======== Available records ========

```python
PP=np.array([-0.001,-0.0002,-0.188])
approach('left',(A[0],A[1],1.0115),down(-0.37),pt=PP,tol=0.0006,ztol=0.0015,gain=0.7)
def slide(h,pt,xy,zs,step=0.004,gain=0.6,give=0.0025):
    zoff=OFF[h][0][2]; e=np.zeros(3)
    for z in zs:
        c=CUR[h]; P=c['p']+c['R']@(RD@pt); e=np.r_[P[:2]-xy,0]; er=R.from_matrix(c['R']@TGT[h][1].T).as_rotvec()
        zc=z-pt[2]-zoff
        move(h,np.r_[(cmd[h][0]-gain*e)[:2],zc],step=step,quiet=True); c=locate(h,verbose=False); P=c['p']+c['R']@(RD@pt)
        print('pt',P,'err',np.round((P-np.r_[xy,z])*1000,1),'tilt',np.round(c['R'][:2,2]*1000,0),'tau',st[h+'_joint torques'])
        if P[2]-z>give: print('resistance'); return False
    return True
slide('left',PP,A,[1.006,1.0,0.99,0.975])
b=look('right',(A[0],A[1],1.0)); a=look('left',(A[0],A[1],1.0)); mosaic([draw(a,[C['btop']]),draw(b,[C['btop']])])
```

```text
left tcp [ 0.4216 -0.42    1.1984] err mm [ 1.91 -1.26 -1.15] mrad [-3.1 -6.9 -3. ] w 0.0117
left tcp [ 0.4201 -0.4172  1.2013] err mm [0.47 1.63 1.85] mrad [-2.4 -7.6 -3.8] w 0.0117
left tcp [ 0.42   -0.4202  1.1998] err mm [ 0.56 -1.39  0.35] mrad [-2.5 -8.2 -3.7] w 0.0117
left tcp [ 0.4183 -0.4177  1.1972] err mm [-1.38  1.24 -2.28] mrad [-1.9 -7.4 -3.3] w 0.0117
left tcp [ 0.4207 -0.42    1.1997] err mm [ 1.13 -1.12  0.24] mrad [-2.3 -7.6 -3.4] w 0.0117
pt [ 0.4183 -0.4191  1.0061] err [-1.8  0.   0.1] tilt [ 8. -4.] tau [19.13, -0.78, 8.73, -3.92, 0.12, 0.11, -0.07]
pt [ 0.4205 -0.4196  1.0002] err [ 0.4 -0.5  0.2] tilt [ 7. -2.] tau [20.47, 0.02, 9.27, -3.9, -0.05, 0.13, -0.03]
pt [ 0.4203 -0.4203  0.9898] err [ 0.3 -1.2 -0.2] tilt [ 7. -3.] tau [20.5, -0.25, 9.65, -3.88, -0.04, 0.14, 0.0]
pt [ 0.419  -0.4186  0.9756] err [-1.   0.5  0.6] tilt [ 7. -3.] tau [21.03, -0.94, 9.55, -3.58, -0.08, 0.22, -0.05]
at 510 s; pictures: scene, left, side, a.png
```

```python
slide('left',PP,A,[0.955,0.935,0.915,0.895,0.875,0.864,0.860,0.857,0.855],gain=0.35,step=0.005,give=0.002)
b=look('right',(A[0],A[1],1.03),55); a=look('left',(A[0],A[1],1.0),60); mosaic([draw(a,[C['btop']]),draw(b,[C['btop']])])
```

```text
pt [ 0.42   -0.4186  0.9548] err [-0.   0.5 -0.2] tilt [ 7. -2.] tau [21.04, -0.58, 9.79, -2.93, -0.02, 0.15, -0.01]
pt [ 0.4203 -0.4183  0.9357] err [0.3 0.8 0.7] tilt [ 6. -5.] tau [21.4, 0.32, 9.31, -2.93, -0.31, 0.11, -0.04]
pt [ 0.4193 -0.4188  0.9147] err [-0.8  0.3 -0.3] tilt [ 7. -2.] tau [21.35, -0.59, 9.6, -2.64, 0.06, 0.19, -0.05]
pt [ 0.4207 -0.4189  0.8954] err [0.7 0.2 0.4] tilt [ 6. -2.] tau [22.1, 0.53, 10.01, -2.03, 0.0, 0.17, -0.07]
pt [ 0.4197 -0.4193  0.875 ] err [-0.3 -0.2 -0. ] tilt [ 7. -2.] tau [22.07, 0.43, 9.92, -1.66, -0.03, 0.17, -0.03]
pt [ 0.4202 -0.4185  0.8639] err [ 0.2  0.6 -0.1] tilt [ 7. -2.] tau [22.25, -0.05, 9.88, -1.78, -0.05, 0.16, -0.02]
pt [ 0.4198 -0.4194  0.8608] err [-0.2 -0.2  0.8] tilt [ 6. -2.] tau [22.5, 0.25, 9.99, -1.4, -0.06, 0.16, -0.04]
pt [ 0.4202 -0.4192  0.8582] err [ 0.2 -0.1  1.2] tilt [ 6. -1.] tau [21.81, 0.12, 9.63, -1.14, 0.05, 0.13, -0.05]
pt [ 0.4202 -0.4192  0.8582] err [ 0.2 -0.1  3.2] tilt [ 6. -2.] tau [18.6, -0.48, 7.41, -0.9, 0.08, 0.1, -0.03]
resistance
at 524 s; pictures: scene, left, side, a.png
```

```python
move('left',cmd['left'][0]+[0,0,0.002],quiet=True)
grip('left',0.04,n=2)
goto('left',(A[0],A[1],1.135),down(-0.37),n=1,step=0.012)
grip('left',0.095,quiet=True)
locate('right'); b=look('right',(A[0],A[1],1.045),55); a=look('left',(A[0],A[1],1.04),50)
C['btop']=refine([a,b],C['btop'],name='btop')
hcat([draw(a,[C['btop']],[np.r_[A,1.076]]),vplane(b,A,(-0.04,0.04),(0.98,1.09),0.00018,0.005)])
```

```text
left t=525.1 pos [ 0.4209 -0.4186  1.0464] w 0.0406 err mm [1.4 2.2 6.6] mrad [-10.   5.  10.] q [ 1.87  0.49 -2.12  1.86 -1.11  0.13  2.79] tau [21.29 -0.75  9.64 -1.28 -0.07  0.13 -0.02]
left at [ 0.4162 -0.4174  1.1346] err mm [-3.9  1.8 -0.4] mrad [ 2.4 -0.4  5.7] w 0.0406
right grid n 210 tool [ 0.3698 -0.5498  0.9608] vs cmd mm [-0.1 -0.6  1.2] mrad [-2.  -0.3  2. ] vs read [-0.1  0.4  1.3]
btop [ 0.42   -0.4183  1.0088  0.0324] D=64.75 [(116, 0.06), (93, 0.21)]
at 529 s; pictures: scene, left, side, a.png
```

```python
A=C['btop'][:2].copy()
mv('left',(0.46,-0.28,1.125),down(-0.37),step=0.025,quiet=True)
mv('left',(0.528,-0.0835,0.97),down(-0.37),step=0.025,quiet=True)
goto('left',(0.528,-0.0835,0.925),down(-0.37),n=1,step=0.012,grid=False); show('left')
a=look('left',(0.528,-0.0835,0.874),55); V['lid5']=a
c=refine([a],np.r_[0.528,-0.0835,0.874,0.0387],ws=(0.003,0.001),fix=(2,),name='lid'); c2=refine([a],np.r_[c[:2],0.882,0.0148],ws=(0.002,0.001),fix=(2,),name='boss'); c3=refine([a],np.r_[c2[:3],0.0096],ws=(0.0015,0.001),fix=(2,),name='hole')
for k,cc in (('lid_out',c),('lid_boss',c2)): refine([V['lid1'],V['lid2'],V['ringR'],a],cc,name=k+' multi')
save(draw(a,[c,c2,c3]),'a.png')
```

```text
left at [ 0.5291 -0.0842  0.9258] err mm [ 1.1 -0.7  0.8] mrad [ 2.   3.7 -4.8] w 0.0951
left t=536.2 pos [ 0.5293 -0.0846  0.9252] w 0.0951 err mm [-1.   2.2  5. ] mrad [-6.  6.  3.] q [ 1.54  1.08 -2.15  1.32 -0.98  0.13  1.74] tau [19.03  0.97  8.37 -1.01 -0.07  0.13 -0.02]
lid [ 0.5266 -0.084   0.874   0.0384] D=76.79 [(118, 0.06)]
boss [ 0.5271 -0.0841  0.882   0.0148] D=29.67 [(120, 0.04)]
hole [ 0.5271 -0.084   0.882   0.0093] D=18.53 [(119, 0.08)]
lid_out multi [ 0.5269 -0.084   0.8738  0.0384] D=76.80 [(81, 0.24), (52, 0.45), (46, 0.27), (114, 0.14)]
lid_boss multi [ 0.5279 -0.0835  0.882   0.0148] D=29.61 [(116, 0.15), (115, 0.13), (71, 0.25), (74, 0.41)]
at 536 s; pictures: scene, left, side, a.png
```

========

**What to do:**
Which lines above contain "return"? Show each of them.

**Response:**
        if P[2]-z>give: print('resistance'); return False
    return True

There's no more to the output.